No Surprise: SCOTUS’S Denial Of Indiana University Students’ Challenge To COVID-19 Vaccine Mandate

Today, Justice Amy Coney Barrett of the U.S. Supreme Court denied Indiana University students’ request for a temporary injunction pending the resolution of their challenge to the university’s COVID-19 vaccination mandate. A good friend, Brian Festa of We The Patriots USA, and I had predicted this outcome since their case made its way to 7th Circuit. Justice Barrett did not refer the case to the rest of the justices for input, and renowned Judge Frank Easterbrook issued a scathing opinion denying their application at the 7th Circuit.

As someone who represents parents challenging school vaccination mandates and who has been featured on Fox News for helping college students fight their universities’ vaccination mandates, I have to say that I am not surprised by Justice Barrett’s action. Her decision does not mean that she betrayed the cause of liberty or became faithless to the U.S. Constitution. It also does not mean that challenges to vaccination mandates will be dead on arrival now. It merely reflects a legal reality.

Indiana University apparently grants religious and medical exemptions from its COVID-19 vaccination mandate, and some of the students in this lawsuit have reportedly received such exemptions. The only challenge left for the students to bring was to challenge a state university’s authority to force them to receive a medical treatment. I have a similar challenge pending in court right now.
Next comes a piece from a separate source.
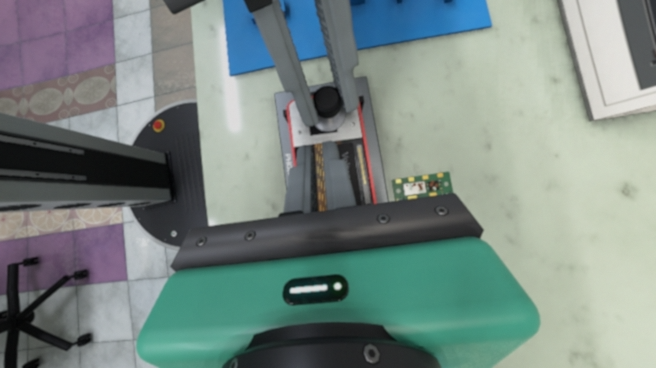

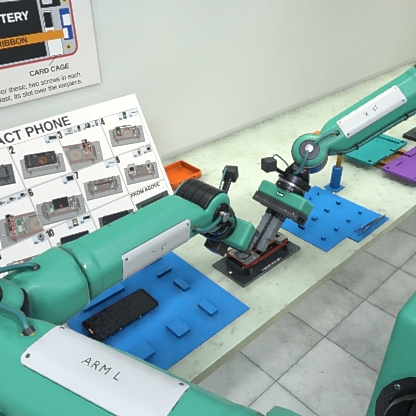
The legal reality is that the current state of law and the procedural posture of this case did not merit relief from the U.S. Supreme Court. Jacobson v. Massachusetts and Zucht v. King – Supreme Court cases from the early 1900s – grant schools the authority to impose vaccination mandates against secular objections. While those cases cannot be reconciled with the Supreme Court’s more modern bodily autonomy and medical freedom precedents, they still provide the controlling rule of law on a motion for an injunction pending full resolution of a case.

On a motion for an injunction pending the outcome of a case, the applying party has the burden of proving that they will likely prevail on the merits of their case by pointing to existing Supreme Court cases. Churches have done that and succeeded before the United States Supreme Court this year and last year. The Indiana University students, however, had very little chance of doing that here based on the Jacobson and Zucht decisions. Thus, it comes as no surprise to me that Justice Barrett followed established Supreme Court practice and dismissed their application as being unworthy of the Court’s attention.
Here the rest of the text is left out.